The Game is often credited as a driving force in bringing the West Coast hip hop scene back to recognition. Before its release, he expressed his desire to have high opening week sales, saying, “I want to sell a million albums in my first week. And if I only sell one album the following week, I’m good.” He also admitted feeling nervous about not being able to live up to the industry expectations, saying, “Yeah, I’ve got some butterflies. I’m worried about my first-week numbers, and I’m worried about living up to the hype.” The album debuted at number one on the US Billboard 200 chart, selling 586,000 copies in the first week. The Recording Industry Association of America certified the album double Platinum on March 23, 2005, and it was the tenth best-selling record of the year. As of March 2005, the album has sold over 2.5 million units in the United States.

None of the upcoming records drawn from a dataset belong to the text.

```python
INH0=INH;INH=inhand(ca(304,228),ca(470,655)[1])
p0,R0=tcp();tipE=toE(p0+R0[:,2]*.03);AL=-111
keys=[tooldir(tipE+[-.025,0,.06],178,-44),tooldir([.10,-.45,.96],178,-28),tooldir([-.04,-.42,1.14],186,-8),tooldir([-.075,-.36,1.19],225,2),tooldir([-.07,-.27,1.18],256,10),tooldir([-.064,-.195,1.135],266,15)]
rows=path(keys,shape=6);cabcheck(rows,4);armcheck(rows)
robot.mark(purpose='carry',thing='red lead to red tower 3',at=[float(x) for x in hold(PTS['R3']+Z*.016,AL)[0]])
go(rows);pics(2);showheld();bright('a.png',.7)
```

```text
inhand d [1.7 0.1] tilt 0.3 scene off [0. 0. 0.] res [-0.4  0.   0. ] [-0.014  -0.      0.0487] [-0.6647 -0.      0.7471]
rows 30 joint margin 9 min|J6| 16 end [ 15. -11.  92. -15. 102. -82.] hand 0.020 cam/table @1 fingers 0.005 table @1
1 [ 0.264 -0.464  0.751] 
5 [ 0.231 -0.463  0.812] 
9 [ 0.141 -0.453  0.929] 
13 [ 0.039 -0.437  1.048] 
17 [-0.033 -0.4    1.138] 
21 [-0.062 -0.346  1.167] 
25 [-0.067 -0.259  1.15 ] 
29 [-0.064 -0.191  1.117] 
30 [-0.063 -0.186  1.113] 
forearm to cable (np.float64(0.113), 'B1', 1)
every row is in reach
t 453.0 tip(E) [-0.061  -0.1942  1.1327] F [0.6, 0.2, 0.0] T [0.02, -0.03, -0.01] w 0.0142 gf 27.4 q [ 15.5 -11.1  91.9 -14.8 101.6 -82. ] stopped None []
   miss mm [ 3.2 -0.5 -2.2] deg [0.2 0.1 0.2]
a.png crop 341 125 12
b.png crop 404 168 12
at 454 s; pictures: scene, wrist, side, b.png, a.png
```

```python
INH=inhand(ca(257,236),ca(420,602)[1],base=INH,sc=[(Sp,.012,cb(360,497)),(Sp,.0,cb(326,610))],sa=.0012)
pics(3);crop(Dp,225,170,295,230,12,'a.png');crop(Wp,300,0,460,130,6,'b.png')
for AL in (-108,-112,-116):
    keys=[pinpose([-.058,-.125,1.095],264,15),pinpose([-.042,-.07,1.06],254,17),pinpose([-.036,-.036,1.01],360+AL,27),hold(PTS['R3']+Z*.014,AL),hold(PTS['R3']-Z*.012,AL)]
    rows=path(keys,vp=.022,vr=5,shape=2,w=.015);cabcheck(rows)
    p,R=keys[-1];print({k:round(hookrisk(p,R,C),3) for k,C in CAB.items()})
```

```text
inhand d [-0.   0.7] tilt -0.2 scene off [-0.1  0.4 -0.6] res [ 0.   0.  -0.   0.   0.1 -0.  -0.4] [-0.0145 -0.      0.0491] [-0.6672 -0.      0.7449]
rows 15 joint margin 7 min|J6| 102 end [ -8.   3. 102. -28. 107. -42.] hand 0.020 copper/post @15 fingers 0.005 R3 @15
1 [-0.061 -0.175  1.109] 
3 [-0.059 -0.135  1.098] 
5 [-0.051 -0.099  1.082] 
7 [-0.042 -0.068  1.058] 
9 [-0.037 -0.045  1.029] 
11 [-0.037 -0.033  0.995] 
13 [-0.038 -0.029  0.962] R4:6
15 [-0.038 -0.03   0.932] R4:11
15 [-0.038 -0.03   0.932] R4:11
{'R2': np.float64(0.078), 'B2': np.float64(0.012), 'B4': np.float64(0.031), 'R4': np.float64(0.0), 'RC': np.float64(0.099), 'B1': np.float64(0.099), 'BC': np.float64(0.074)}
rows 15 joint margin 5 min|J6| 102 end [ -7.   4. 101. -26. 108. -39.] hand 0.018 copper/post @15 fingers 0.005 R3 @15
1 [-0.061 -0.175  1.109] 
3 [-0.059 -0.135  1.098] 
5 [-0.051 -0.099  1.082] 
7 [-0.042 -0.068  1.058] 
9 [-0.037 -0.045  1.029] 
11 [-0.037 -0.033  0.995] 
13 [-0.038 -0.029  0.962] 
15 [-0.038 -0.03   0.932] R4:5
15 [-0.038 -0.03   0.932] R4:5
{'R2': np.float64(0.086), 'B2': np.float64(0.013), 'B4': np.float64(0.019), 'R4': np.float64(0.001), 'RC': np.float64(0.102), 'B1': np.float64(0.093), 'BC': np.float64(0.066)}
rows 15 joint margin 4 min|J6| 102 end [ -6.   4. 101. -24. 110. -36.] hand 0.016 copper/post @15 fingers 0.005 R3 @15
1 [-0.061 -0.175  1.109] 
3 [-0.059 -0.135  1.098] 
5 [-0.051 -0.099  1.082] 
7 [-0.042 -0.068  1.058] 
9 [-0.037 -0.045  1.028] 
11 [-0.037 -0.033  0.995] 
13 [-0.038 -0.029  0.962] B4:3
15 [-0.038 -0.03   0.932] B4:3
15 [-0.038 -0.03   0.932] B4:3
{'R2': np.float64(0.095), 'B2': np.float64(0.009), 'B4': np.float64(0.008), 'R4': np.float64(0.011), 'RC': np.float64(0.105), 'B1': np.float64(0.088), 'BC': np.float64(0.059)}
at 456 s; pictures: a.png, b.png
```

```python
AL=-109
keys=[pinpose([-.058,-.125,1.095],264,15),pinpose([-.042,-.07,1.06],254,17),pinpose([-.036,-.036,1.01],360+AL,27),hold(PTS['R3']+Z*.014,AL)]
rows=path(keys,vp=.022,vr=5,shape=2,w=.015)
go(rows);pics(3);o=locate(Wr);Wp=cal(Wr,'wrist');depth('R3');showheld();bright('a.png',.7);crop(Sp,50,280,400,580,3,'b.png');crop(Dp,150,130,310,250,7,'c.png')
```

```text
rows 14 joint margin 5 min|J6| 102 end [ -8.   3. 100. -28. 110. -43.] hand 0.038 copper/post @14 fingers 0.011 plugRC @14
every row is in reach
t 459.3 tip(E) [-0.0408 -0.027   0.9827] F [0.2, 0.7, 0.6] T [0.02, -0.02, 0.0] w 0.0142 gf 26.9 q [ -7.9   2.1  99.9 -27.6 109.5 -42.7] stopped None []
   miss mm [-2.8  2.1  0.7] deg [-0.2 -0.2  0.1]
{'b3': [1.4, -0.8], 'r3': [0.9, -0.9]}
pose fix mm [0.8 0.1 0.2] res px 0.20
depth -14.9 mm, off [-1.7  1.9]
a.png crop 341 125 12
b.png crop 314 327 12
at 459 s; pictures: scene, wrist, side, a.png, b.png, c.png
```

The Documentary peaked at the top fifteen in most European charts it entered. It peaked at number seven on the UK Albums Chart and remained on the chart for thirty-three weeks. It reached the top ten in the Netherlands, France, Ireland, Switzerland, and the top twenty in Belgium, Germany, and Norway. The album topped the Canadian Albums Chart for three weeks and on March 8, 2005, it was certified Platinum with 100,000 units shipped. It has since sold over five million copies worldwide.